Why do we live so long when our ancestors only a few generations ago did not? Is our longevity attributable to the spectacular advances in curative medicine such as penicillin, critical care units and cardiac bypass surgery, or is it the result of innovations in public health--sanitation, refrigeration and clean water? This debate ebbs and flows among physicians and health policy makers, with most weighing in on the side of public health. The dramatic statistical improvements in our health over the past century have come because our water is pure, we are immunized against many infectious diseases and the food we eat is free of microbial contamination.
The expectation of protection, in fact, is deeply inculcated in us. Without much reflection, we count on freedom from epidemics, new and mysterious diseases, and death at the hands of unknown bacterial killers. We travel, we eat and we breathe with relative confidence that some agency of the public good has certified these activities as healthy.
When things go awry, however, when an illness of unknown cause appears, the effect is doubly devastating. Not only are we prey to the disease and appropriately worried about it, but we suddenly call into question the shield of vigilance that has been guarding us. Is it adequate? How has it been penetrated? Is a plot afoot rather than some malevolent but natural twist of biology? How will it be stopped?
Such was the spasm of medical attention and media concern that greeted the outbreak of a flu-like pneumonia following an American Legion convention in Philadelphia in the summer of 1976. One hundred twenty-eight convention participants contracted the mystery ailment dubbed Legionnaires' disease. Of those, 27 died--disturbing figures but trifling compared to other causes (auto accidents, for example) of illness and disease occurring in the population in general. What captured the attention of America was the element of the unknown and the concomitant ripple of fear it sent through the nation.
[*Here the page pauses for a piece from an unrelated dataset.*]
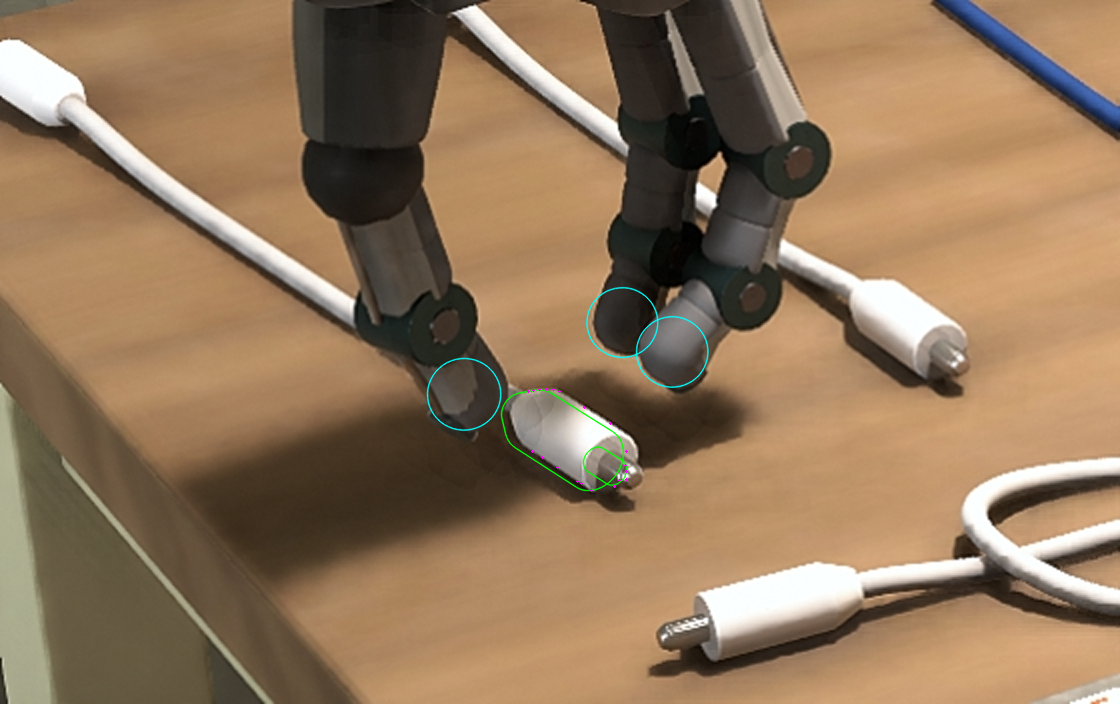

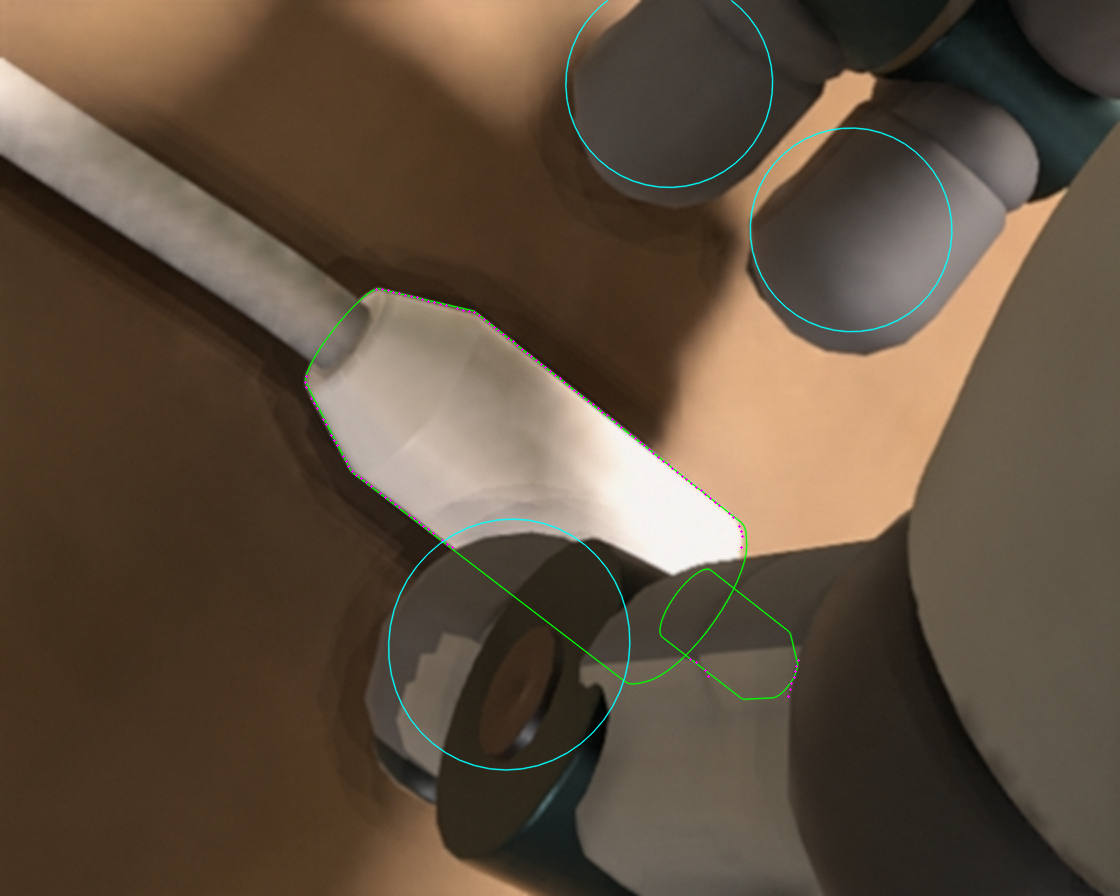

Gordon Thomas and Max Morgan-Witts have recorded that apprehension and drama in "Anatomy of an Epidemic," a lengthy, personalized documentary of the episode. The writers are veterans of journalistic narrative, having collaborated previously on books on Guernica, the bombing of Hiroshima and the stock-market crash. They bring their encyclopedic techniques and their considerable reportorial abilities to bear on a vast quantity of information surrounding the convention and its aftermath. They skillfully weave the historic events of the summer of 1976--the Bicentennial, the national political conventions, the growing debate about swine flu, the tenuous condition of the Bellevue-Stratford Hotel--into a backdrop for the story. The account moves smoothly and entertainingly from the home towns of legionnaires to the inner sanctums of the Center for Disease Control (CDC) in Atlanta, from the kitchens of the Bellevue-Stratford to the offices of the state health commissioner in Harrisburg. The actors--victims and epidemiologists, hotel employes and politicians--are developed dramatically and colorfully.
The book has its problems, though. It is simply too long. The reader must contend with explicit and lengthy descriptions of a cardiac resuscitation, an autopsy, a trip through the air-conditioning ducts in the Bellevue-Stratford, and more. At times it seems that the text is driven by a well-planned but poorly concealed formula that calls for a little sex here (a hooker in action) and a high-speed ride in a police car there. A sparer and more precise use of the masses of data and anecdote assembled by the authors would have served their story well.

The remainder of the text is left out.